Weed is legal in California…but driving impaired still isn’t.

Posted by on January 3, 2018 in #DUIdata, Uncategorized | 0 comments

Weed is legal in California…but driving impaired still isn’t.

Weed is legal in California…but driving impaired still isn’t.

I should add a “no duh” at the end of that sentence. But seriously, as of January 1, 2018 with Assembly Bill 64 (Prop 64) going through, adults in California can buy marijuana for recreational purposes…and with that, here are some thoughts as they relate to driving while or after smoking marijuana in California. Note, for the law uses cannabis and marijuana interchangeably.

First the laws:

You cannot have an “open container” of weed while driving:

California Vehicle Code 23222 is the “open container” law. You can’t drive with an open container of booze, and the law has been amended to include weed. So now you cannot drive a vehicle with an open container of cannabis or cannabis product, and obviously can’t drink alcohol and/or smoke weed while driving.

It’s not a misdemeanor, but it is an infraction  (traffic ticket). I put the entire California Vehicle Code section 23222 in full below.

Can you smoke weed outside?

You can’t smoke in public or within 1,000 feet of a school or daycare center when children are present. And I’m sure local governments/cities will create more laws about all of this.

You cannot be “under the influence” and driving:

It is against the law to be “under the influence” of either alcohol, weed, or alcohol + weed (per California Vehicle Code 23152).

Well, but how do we define “under the influence” per California law? Ooo, good question Eric. Thanks Eric [pats self on the back].

There is no legal limit for weed, like how we have a per se alcohol legal limit for alcohol of .08 (or .01 if you’re under 21 or on probation…or .04 if you have a commercial license and are driving commercially). But even though there is no legal limit for weed, you can still be convicted of being “under the influence.”
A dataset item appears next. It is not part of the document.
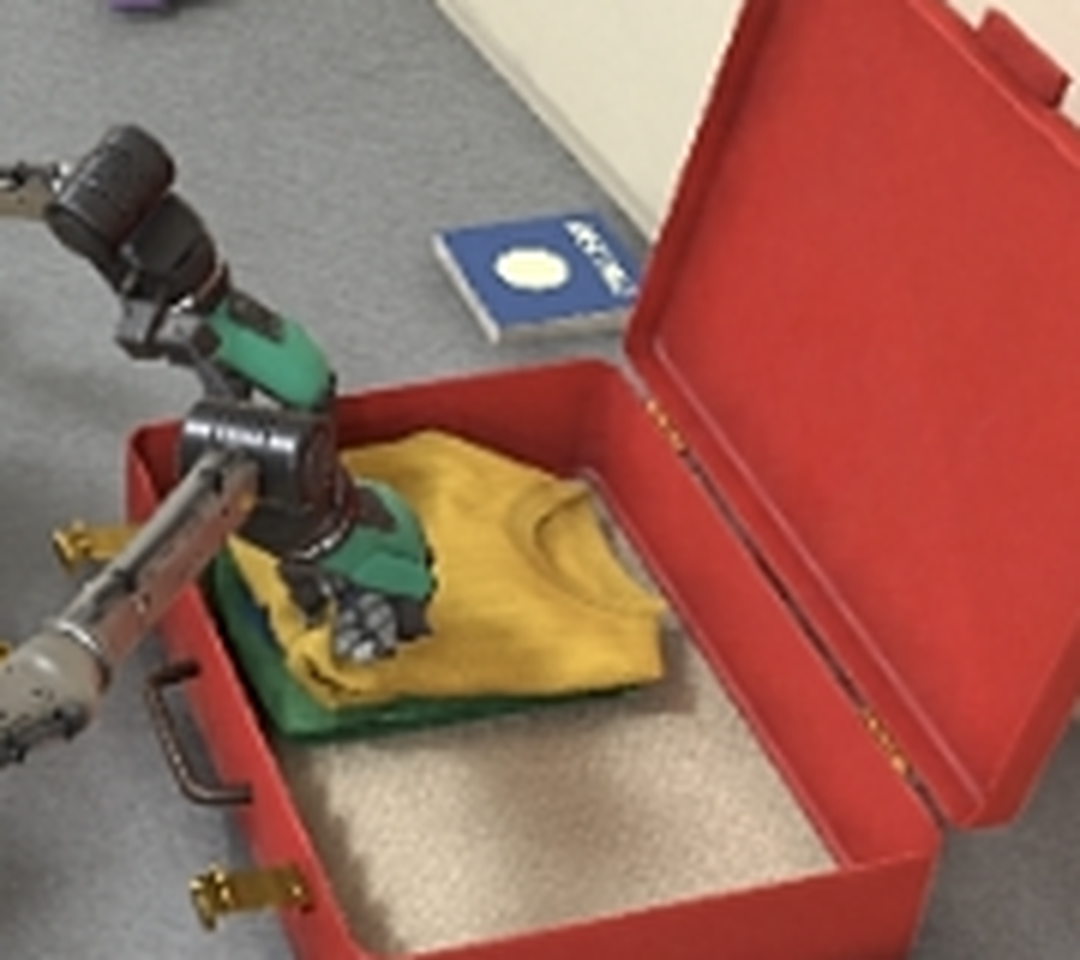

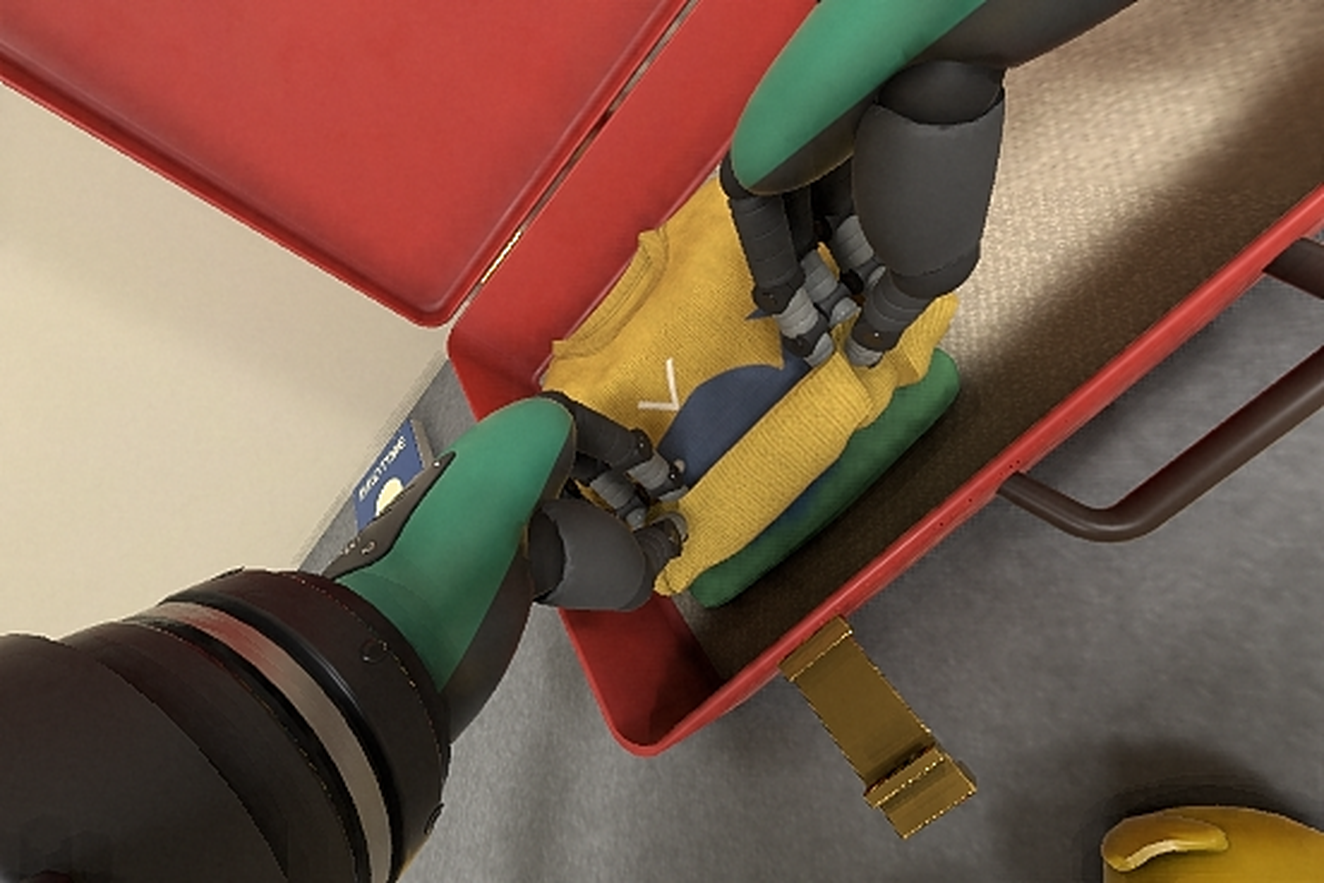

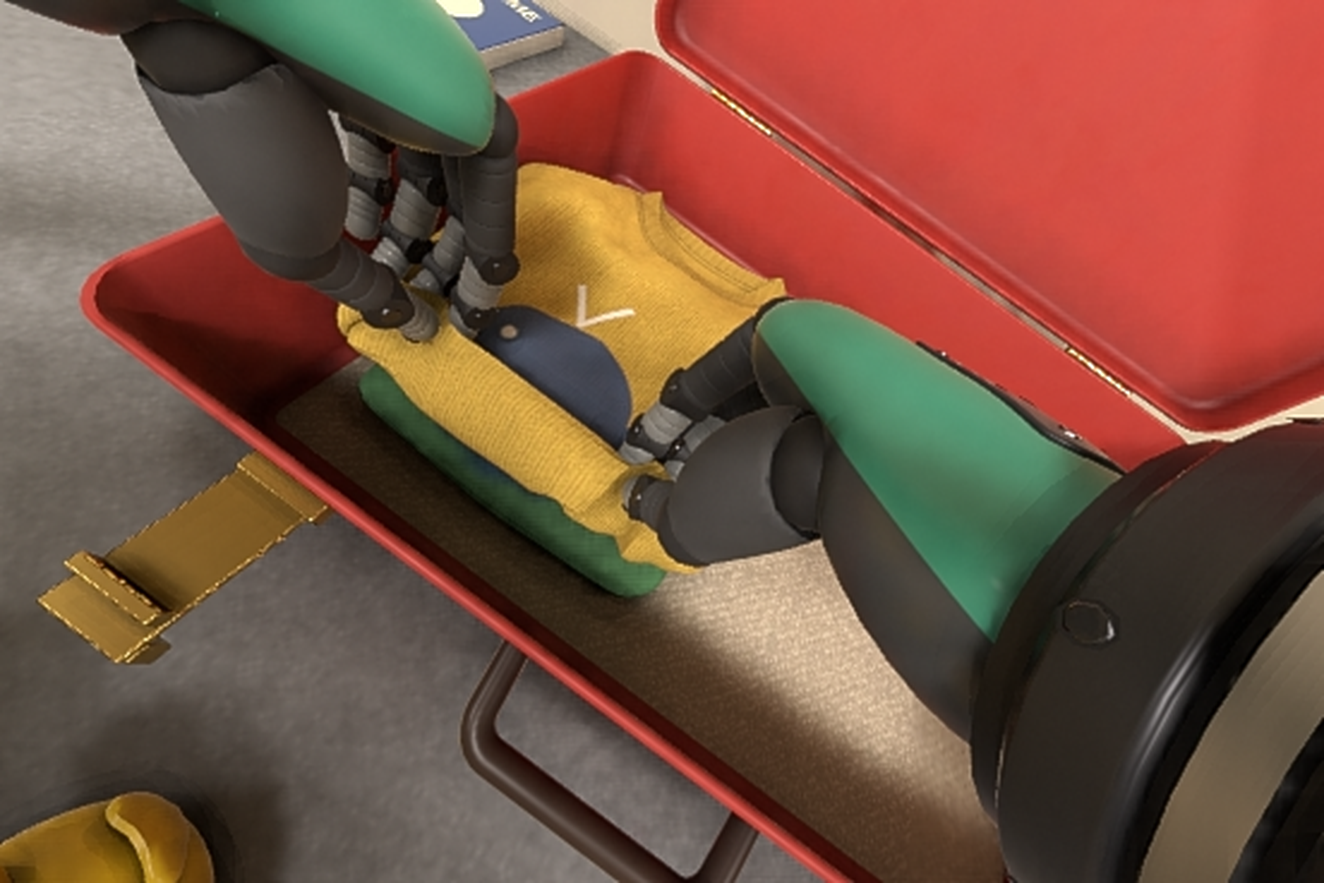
So, defining “under the influence”: California law (per the Jury Instruction CALCRIM 2110) defines being “under the influence” as no longer being “able to drive a vehicle with the same care and caution of a sober person, using ordinary care, given similar circumstances.”

Now, that’s an incredibly broad definition. And that’s why I do so many DUI trials…because it can be incredibly subjective. Everything turns on what evidence there is at trial, and how it’s presented and argued. So, with that, here are some things to consider:

Your rights and DUI drugs/DUI marijuana/DUI alcohol:

  1. You do NOT need to tell police that you smoked weed (or taken any kind of drug, or drank any kind of alcohol). You don’t have to answer any of those questions about if you smoked, what you smoked, when you smoked, how you smoked. None of that. And if you do, any decent cop will report it, and then any prosecutor with a heart beat and a brain will throw that into your face, because those statements are usually admissible as evidence against you at trial. The kicker? If you say something that is helpful, those statements probably will NOT come in as evidence in trial. There’s more to it…but that’s a discussion about Hearsay and the Laws of Evidence for another day.
  2. In line with #1, you don’t need to answer any questions at all actually. Usually these questions are: where are you coming  from, where are you going, what affects do you feel from the alcohol/weed? You have a duty to show the officer your ID. But you absolutely have no duty to give statements to arrest and convict you.
  3. You do NOT need to perform any field sobriety tests. This includes any balance tests, and any mouth swab or breath tests for marijuana (like what they’re trying for in Oakland) as long as you’re over 21 or/and not on DUI probation. Many times doing these tests before arrest just create more evidence against you.
  4. Do you need to give a blood test? Well, the Vehicle Code says you gave implied consent to give blood if investigated for a DUI. But we’re still waiting on the California Supremes to decide Arredondo (see my blog posts about Arredondo here, and some more recent case decisions here about this area of law). This is an unclear area of law for now, so just understand that if you refuse the blood test, at least in San Diego, Police will most likely get a warrant, take your blood anyway…and then if a refusal can be proven, you may suffer more punishment at either/both the DMV or Court levels.
  5. No, having a prescription is not per se a legal defense to being under the influence. It may be something to be argued…but I can’t assume a Prosecutor will dismiss the case just because you have a valid prescription for any kind of a drug.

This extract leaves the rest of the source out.